Tavernake quickened his steps and in a few moments knocked at the door of the private office and entered.

His chief welcomed him with a gesture of relief. The distinguished client of the firm, whose attention he was endeavoring to engage, had glanced toward the newcomer, at his first appearance, with an air of somewhat bored unconcern. Her eyes, however, did not immediately leave his face. On the contrary, from the moment of his entrance she watched him steadfastly. Tavernake, stolid, unruffled, at that time without comprehension, approached the desk.

"This is--er--Mr. Tavernake, our manager," Mr. Dowling announced, obsequiously. "In the absence of my son, he is in charge of the letting department. I have no doubt that he will be able to suggest something suitable. Tavernake," he continued, "this lady,"--he glanced at a card in front of him--"Mrs. Wenham Gardner of New York, is looking for a town house, and has been kind enough to favor us with an inquiry."

Tavernake made no immediate reply. Mr. Dowling was shortsighted, and in any case it would never have occurred to him to associate nervousness, or any form of emotion, with his responsible manager. The beautiful lady leaned back in her chair. Her lips were parted in a slight but very curious smile, her fingers supported her cheek, her eyelids were contracted as she looked into his face. Tavernake felt that their recognition was mutual. Once more he was back again in the tragic atmosphere of that chemist's shop, with Beatrice, half fainting, in his arms, the beautiful lady turned to stone. It was an odd tableau, that, so vividly imprinted upon his memory that it was there before him at this very moment. There was mystery in this woman's eyes, mystery and something else.

"I don't seem to have come across anything down here which--er -- particularly attracts Mrs.--Mrs. Wenham Gardner," Mr. Dowling went on, taking up a little sheaf of papers from the desk. "I thought, perhaps, that the Bryanston Square house might have suited, but it seems that it is too small, far too small. Mrs. Gardner is used to entertaining, and has explained to me that she has a great many friends always coming and going from the other side of the water. She requires, apparently, twelve bedrooms, besides servants' quarters."
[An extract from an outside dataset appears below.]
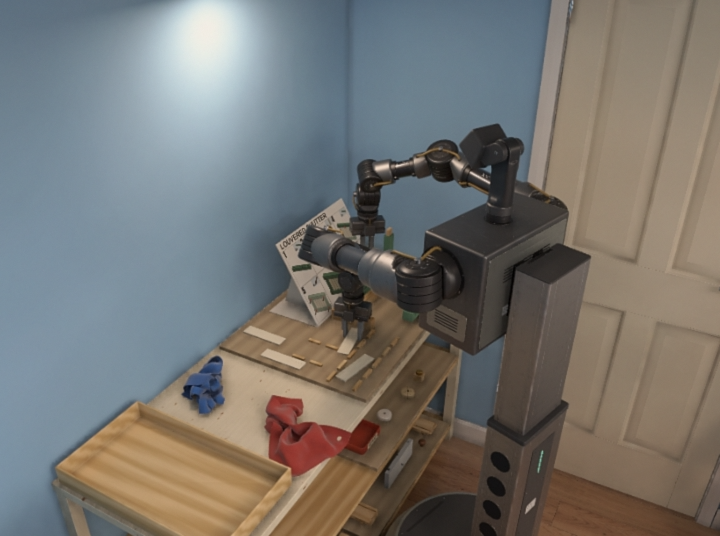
"Your list is scarcely up to date, sir," Tavernake reminded him. "If the rent is of no particular object, there is Grantham House."
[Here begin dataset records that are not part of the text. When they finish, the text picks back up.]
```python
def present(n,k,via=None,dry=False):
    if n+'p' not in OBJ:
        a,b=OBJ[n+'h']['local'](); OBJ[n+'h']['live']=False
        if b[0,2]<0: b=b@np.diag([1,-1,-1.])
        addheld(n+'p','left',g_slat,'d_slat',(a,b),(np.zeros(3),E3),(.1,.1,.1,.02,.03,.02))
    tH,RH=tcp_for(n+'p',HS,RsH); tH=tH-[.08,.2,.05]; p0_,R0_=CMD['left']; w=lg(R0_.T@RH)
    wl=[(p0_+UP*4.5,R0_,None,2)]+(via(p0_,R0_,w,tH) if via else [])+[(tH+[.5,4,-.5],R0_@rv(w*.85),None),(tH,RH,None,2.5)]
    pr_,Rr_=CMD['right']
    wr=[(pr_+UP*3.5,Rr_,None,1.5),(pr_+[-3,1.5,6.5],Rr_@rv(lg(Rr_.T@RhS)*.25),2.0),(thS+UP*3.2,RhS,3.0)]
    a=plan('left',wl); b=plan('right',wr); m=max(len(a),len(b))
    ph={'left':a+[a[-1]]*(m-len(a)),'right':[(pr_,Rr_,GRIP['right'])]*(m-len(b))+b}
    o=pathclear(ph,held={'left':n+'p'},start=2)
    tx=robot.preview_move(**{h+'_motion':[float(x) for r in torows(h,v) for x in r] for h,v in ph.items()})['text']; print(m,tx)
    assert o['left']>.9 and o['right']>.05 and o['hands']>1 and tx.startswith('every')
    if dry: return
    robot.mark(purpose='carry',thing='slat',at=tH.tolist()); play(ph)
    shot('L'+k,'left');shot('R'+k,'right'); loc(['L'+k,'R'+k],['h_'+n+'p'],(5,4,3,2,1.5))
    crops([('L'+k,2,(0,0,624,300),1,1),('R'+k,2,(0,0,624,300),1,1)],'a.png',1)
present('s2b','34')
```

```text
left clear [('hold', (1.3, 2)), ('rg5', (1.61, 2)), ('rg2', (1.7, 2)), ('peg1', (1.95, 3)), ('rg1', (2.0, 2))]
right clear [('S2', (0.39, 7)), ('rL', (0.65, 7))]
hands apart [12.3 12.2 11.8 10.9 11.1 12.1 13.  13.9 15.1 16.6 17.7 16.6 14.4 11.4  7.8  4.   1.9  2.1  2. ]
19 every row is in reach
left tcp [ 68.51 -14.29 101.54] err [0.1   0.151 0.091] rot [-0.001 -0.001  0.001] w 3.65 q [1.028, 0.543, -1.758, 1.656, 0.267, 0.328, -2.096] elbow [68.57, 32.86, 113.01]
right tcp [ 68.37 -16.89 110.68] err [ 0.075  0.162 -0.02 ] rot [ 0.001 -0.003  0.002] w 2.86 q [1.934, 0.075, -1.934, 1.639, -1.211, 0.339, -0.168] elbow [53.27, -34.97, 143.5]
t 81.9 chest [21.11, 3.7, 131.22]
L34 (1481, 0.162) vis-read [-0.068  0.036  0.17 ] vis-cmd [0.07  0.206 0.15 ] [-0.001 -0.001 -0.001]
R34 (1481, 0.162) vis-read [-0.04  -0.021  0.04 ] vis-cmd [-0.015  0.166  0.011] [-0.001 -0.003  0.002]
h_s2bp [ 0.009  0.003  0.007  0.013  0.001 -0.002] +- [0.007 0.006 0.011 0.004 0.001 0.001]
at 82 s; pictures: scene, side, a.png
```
Mr. Dowling's face was suddenly illuminated.

"Grantham House!" he exclaimed. "Precisely! Now I declare that it had absolutely slipped my memory for the moment--only for the moment, mind--that we have just had placed upon our books one of the most desirable mansions in the west end of London. A most valued client, too, one whom we are most anxious to oblige. Dear, dear me! It is very fortunate--very fortunate indeed that I happened to think of it, especially as it seems that no one had had the sense to place it upon my list. Tavernake, get the plans at once and show them to--er--to Mrs. Gardner."

Tavernake crossed the room in silence, opened a drawer, and returned with a stiff roll of papers, which he spread carefully out in front of this unexpected client. She spoke then for the first time since he had entered the room. Her voice was low and marvelously sweet. There was very little of the American accent about it, but something in the intonation, especially toward the end of her sentences, was just a trifle un-English.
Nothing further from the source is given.